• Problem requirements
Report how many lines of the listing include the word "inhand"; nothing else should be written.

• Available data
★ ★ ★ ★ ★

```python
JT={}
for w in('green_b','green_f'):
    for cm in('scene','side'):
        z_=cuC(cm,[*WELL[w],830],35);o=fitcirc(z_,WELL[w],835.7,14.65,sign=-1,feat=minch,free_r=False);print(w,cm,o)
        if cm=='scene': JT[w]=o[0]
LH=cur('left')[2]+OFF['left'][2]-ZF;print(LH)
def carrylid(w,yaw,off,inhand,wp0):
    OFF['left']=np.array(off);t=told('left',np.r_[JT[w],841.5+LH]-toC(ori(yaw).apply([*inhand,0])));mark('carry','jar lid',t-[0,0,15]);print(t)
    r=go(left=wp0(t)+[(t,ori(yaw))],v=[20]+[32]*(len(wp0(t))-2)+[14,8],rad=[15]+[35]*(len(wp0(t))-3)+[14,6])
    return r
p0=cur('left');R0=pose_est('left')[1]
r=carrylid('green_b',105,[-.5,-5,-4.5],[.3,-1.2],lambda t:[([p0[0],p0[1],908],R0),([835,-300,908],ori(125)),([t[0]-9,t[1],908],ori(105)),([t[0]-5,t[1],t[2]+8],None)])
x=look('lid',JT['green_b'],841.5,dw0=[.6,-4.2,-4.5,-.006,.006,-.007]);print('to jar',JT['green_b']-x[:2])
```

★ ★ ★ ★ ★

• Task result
2